3 key factors that drive IT decisions
In our experience providing services to over 1500 businesses, we’ve found that IT decisions are driven by three key factors:
- Ongoing operational cost
- Sustainability and availability
- Competitive advantage
Of course, there are many other factors that influence decisions. However, to address the factors above, business leaders usually ask us three questions.
Question 1: How do we get predictable operational costs which lower the TCO for our IT services?
Although some organizations achieve predictable operational costs for IT on their own, most don’t. They struggle with inadequate resources and experience that prevents them from optimizing their operations. Unplanned work is often a key problem that bogs down internal IT resources.
To overcome these problems, many organizations turn to third party outsourcers. However, sometimes this isn’t the right solution. Here’s how we find out if it is:
1. Audit: We review your organization’s internal controls, infrastructure, and effectiveness, uncover potential risks, and suggest corrective steps to mitigate them.
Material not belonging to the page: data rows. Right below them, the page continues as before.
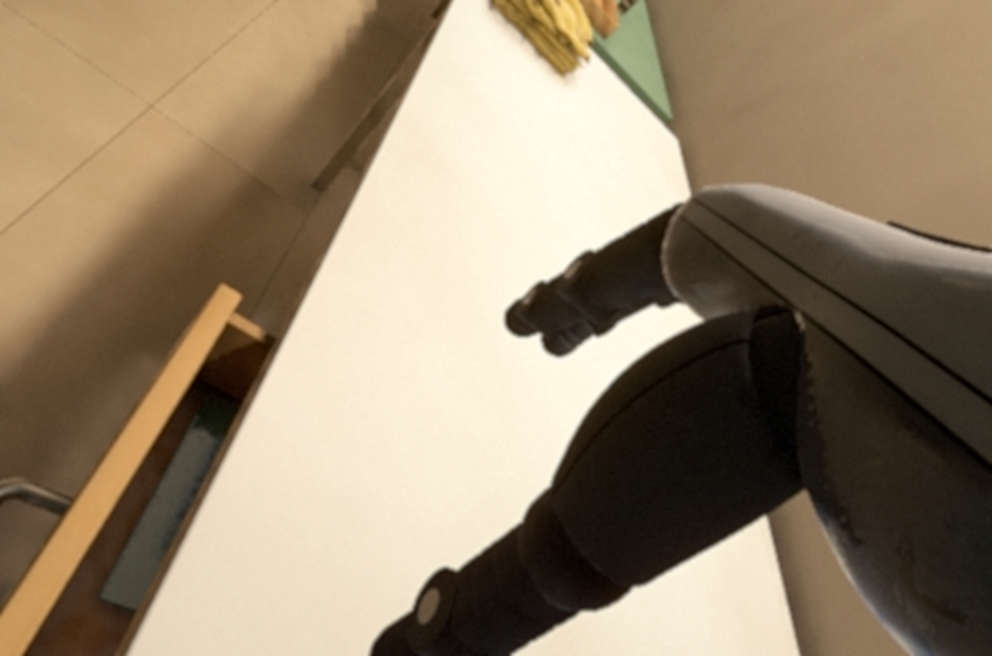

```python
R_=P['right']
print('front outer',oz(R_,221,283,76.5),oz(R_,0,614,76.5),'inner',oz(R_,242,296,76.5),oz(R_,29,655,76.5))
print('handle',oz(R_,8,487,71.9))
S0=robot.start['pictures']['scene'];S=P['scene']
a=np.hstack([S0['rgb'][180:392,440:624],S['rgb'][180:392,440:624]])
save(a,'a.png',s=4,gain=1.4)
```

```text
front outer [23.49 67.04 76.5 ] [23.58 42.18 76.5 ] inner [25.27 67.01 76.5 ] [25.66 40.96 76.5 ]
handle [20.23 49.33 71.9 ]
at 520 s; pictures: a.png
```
The final audit report provides you with insight into your organization’s current IT situation. Depending on the findings, we provide recommendations about how you can improve your IT infrastructure using internal or third party resources.
2. Performance benchmarks: We compare your IT performance with industry standards and show you areas for improvement by:
- Measuring your IT capital budget spending levels
- Analyzing your IT staffing levels
- Evaluating your IT key performance indicators
3. Cloud: We analyze how we can make your operations more agile and efficient by moving physical servers and devices into a secure, private cloud environment. By putting multiple servers on a single, reliable physical host, you lower IT costs and improve availability.
These steps confirm how you can achieve predictable IT costs through in-house improvements and outsourcing.
Question 2: What systems and processes do we need to safeguard in the event of a disaster and how do we ensure the continued operation of our business?
There is no one size fits all answer for providing disaster recovery (DR) solutions. It’s important to determine a proper strategy for dealing with your exact situation and the likely effects of any disaster.
To do this, we always start with a Business Impact Assessment (BIA). The assessment:
- Identifies the inherit risks of potential disasters
- Outlines the predicted impact of a disaster in terms of loss of data, recovery timelines, and lost revenue.
A BIA is the heart of the DR planning process and determines the precise effects of disaster on your organization. The BIA also helps your organization figure out which services are too critical to risk losing during a disaster. In many cases, such as with corporate email and telephony, organizations benefit from having services hosted and managed offsite at a third party location that won’t be impacted by a disaster.
Question 3: What processes and services are too important to outsource?
The answer to this question is really a combination of discoveries in the question 1 and 2 that makes sense for your organization. After the audits, benchmarking, and BIA are complete, organizations usually outsource IT infrastructure that benefits from predictable costs savings, better resourcing, and improved service levels. Cloud services and DR planning are also a driving force in having companies outsource select processes and services into high availability and reliable third party environments.
For example, a mutual funds distribution business decided to control its wealth management application while outsourcing its communications infrastructure, server virtualization, and IT management to a third party. Coordination and communication services are essential to their business — so essential, in fact, that outsourcing them to a highly reliable third party private cloud environment ended up being a better choice than hosting the services in-house.
Why does this matter?
Whether we find that some services are best left in-house or outsourced, it’s still a good idea to get a third party to take a look at your IT infrastructure to find ways to stabilize your operating costs, improve sustainability, retain your competitive advantage, and open up doors to manageable IT solutions.